Por um desses fenômenos da sincronicidade acordei me impondo refletir sobre a alma, sobre o que alarga ou encolhe as fronteiras de nossa psiqué (psiqué é alma em grego), e o primeiro texto com que me deparei nos meus arquivos retornava há um ano e abordando o tema da alma. Então, decidi reproduzi-lo, com a devida compreensão de todos sobre sua importância no cotidiano.
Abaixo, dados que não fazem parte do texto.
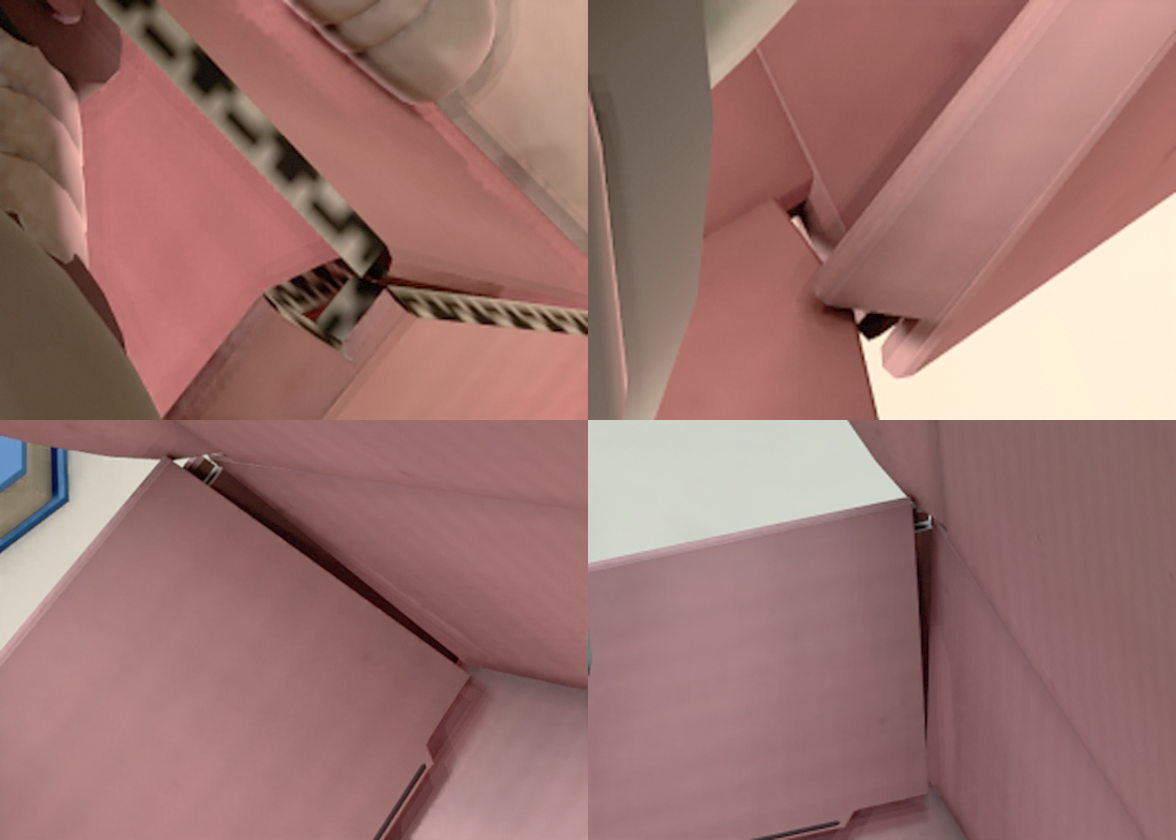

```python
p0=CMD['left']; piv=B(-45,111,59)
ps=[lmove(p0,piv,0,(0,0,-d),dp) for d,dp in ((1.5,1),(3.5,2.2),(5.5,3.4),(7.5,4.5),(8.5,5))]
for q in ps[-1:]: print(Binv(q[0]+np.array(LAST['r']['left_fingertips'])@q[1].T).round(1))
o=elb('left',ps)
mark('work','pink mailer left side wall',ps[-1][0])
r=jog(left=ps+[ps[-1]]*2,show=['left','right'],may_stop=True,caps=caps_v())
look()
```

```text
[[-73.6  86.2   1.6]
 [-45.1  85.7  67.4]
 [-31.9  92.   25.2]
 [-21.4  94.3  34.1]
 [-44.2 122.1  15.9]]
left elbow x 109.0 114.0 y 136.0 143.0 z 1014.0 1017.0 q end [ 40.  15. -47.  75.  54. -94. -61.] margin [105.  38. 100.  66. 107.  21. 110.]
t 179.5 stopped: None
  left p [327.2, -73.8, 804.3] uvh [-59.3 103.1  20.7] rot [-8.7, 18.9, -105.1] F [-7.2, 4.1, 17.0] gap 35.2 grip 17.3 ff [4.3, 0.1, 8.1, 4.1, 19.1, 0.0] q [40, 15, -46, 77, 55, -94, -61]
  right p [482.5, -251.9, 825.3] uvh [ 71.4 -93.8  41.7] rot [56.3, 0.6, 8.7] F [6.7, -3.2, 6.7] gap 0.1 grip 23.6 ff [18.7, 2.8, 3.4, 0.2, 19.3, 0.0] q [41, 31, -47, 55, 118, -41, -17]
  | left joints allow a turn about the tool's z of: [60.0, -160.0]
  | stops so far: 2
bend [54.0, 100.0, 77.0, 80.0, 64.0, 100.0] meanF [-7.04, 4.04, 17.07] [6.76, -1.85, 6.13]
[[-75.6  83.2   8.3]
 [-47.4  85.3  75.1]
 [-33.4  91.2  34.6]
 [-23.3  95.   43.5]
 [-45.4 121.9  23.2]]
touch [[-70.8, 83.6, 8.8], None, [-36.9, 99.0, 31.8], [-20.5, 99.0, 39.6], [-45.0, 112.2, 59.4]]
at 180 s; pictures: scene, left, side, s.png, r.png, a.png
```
Muitas sensações que temos podem ser traduzidas pelo tamanho de nossa alma, ou a impressão que temos quanto à sua dimensão. Em alguns momentos sentimos que está enorme e pode envolver o mundo, noutros momentos parece que diminuiu tanto a ponto de ter desaparecido.
Pequenos detalhes do cotidiano, iniciativas nossas ou de quem nos cerca também têm este poder de alargar ou encolher as fronteiras da alma.

Encolhe a alma:
Uma preocupação que perdura
O medo concreto
Não conseguir dizer não
O excesso
A falta
Pouco tempo para si
Aridez afetiva
Ausência de poesia
Desentendimentos banais
Saudade
Hostilidade
Ignorância
Frio
Injustiça, calúnia, incompreensão
Desacreditar, negar

Expande a alma:
Envolvimento, empatia
Aquecer o coração, o dia, a casa
Ler, conhecer
Clarear o ambiente, as ideias
Expandir um limite, superar, aprender
Construir ou fortalecer um laço, uma ponte
Lembrar fatos, pessoas e fazê-las saber disso
Reconhecer um erro
Criar, recriar
Agir
Incentivar
Verdadeiramente reconhecer o bem nos outros
Proximidade afetiva, cuidado
Música
Mar
Amar e deixar-se amar.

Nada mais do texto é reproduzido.